Sunday, August 16, 2015
De Blasio's tin pot dictator city. Government jobs to promote an ideology not the people.
De Blasio is padding City Hall with jobs for all of his friends
Mayor de Blasio’s patronage mill is churning out junk jobs funded with taxpayer money for longtime pals, campaign grunts and acolytes.
In addition to creating a $150,000 post for Stephanie Yazgi — the longtime girlfriend of his top strategist, Emma Wolfe — de Blasio has created positions to amp up his progressive agenda and national profile and spread propaganda touting his “transcendent” accomplishments.
The city’s television station — led by de Blasio buddy Janet Choi — devotes much of its taxpayer-funded $5.7 million budget to broadcasting his ribbon-cuttings, announcements and features about his friends, including his wedding singer.
His $105,000 digital director, Jessica Singleton, shapes his social-media image while his $69,000 media analyst, Mahen Gunaratna, measures the influence of his messages.
But the bulk of his buddies land jobs at City Hall in the mayor’s Community Affairs Unit.
The CAU traditionally had staffers represent the mayor at community-board and civic-group meetings across the city, reporting back to the administration on neighborhood concerns.
“The CAU has now turned into a four-year organizing arm of the de Blasio campaign,” said a former liaison with the unit.
The unit now employs Pinny Ringel, a $65,000-a-year liaison to the Jewish community and a former Public Advocate’s Office staffer under de Blasio.
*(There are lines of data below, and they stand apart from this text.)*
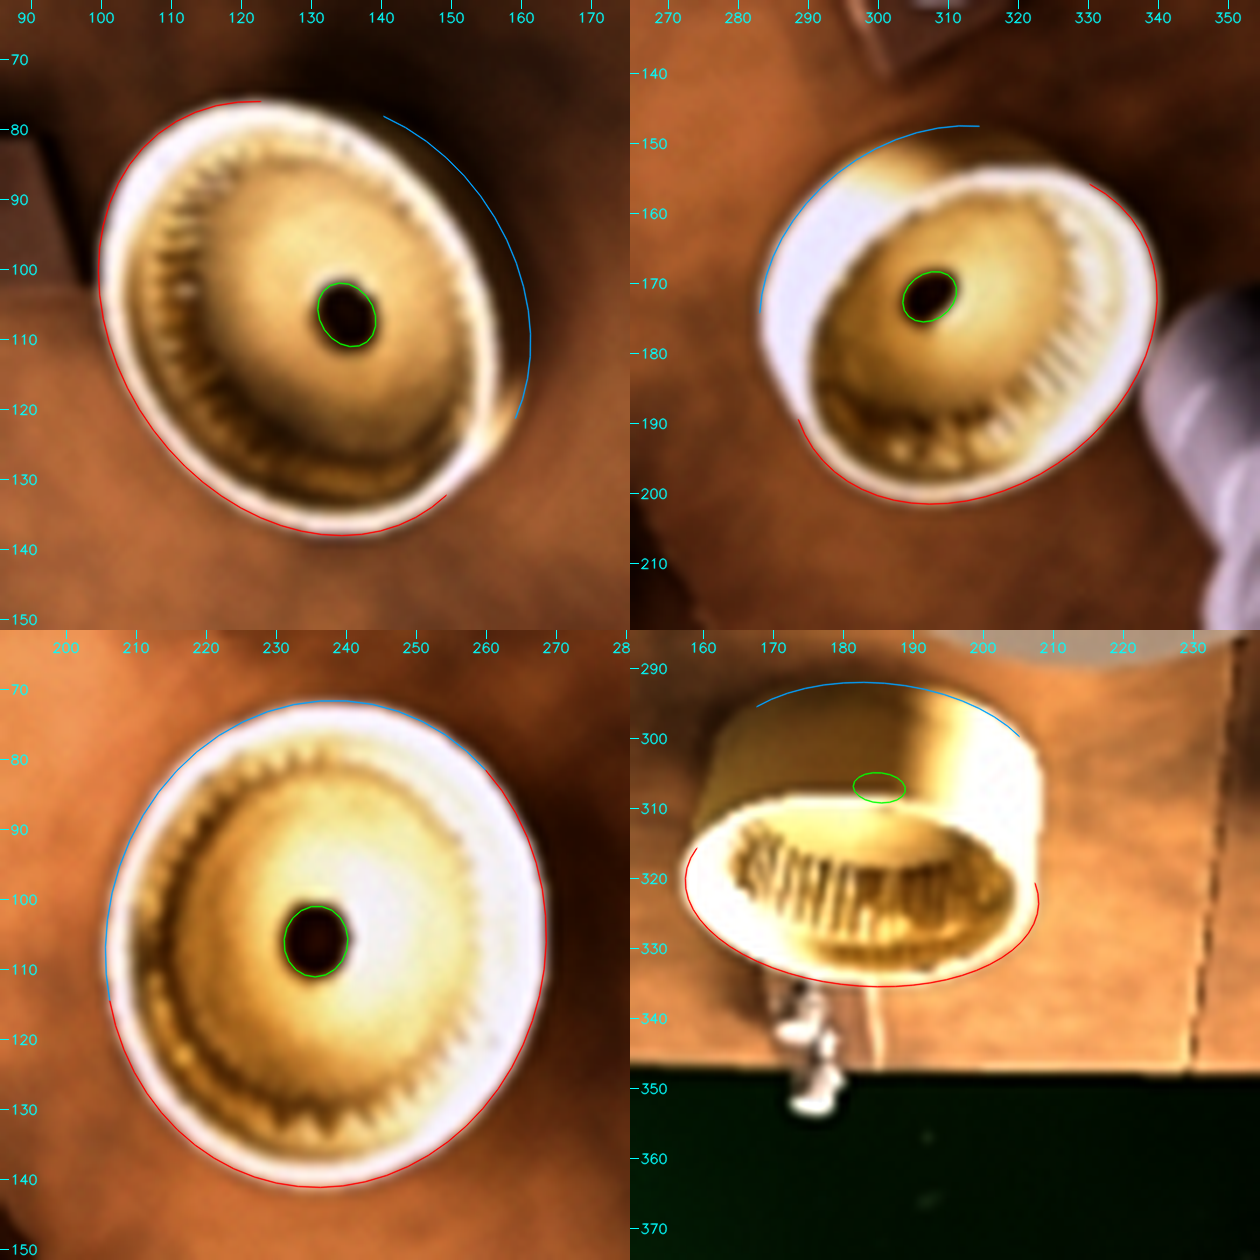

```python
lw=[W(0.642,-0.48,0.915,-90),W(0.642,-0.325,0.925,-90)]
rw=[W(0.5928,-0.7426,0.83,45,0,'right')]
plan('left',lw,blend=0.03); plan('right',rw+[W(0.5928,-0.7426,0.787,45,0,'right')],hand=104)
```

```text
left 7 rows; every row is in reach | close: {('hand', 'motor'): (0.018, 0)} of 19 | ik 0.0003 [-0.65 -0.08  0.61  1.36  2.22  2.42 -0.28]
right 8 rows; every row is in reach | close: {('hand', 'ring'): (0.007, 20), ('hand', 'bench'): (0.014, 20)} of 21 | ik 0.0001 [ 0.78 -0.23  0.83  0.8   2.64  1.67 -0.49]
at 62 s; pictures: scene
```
Sarah Sayeed is a liaison who specializes in the Muslim community. And Jonathan Soto is senior community liaison to the Clergy Advisory Council, another de Blasio creation.
Kicy Motley, a de Blasio campaign worker who tweeted “F- -k. The. Police.” in 2012, found a home in the CAU office as $55,000-a-year Brooklyn borough director.
And Rebecca Lynch, a Teamsters union lobbyist who backed de Blasio’s campaign, landed a gig as an $85,000-a-year special assistant in the CAU before taking a leave of absence to launch a bid for City Council in Queens.
De Blasio’s politicized CAU failed him in the Legionnaire’s disease outbreak, when there was a disconnect between City Hall and South Bronx community leaders.
“The CAU is supposed to know everything happening in the boroughs in every community,” said political consultant George Arzt. “There should have been briefings on what is going on and what they hear on the ground.”
Promoting his national agenda, de Blasio formed an Office of Sustainability whose director, Nilda Mesa, hauls in $179,870 per year.
She is supposed to advance “sustainability initiatives and green investments” and reduce the city’s greenhouse-gas emissions, according to a mayoral release.
And he is still looking for an organizer for the urban agenda he’s touting to other mayors, including raising the minimum wage and reducing “income inequality.”
To ensure the smooth rollout of his pre-K initiative — the cornerstone of his campaign — de Blasio beefed up the Department of Education’s early-education office with allies like Joshua Wallack.
A former aide from de Blasio’s City Council days, Wallack started at $185,000 and is now a deputy chancellor.
Many former Public Advocate’s Office employees under de Blasio glided into City Hall with hefty raises.
Avi Fink, another liaison to the Jewish community, boosted his pay from $70,000 to $93,600 when he switched jobs from deputy chief of staff to deputy director of intergovernmental affairs.
Ellyn Canfield, deputy director to the Mayor’s Office of Special Projects, doubled her pay to $80,000 a year when she left the Public Advocate’s Office as de Blasio’s scheduler and joined City Hall.
And Edith Sharp, a mayoral assistant, doubled her salary to $100,000 after serving as an assistant to the public advocate.
Campaign fund-raisers got well-paying gigs.
Izabella Vais, a $120,000-a-year assistant commissioner at the Taxi and Limousine Commission, had a knack for extracting cash from the taxi industry as a key campaign fund-raiser.
The city government is not supposed to serve the mayor’s political ambitions, critics say.
“Services will suffer, and you’ll have institutions that supposedly exist to benefit the many that are in fact benefiting the few — the mayor himself and his political allies,” said Manhattan Institute senior fellow Stephen Eide.
“It looks like ideology is the greater concern than hackery or incompetence.”
De Blasio administration officials defended their hiring practices and insisted their Community Affairs Unit is “as big as Bloomberg’s.”
Mayoral spokeswoman Karen Hinton defended her boss. “When this administration hires without posting, we are hiring qualified candidates who are committed to ending income inequality and ensuring a government that looks like and serves all New Yorkers,” she said.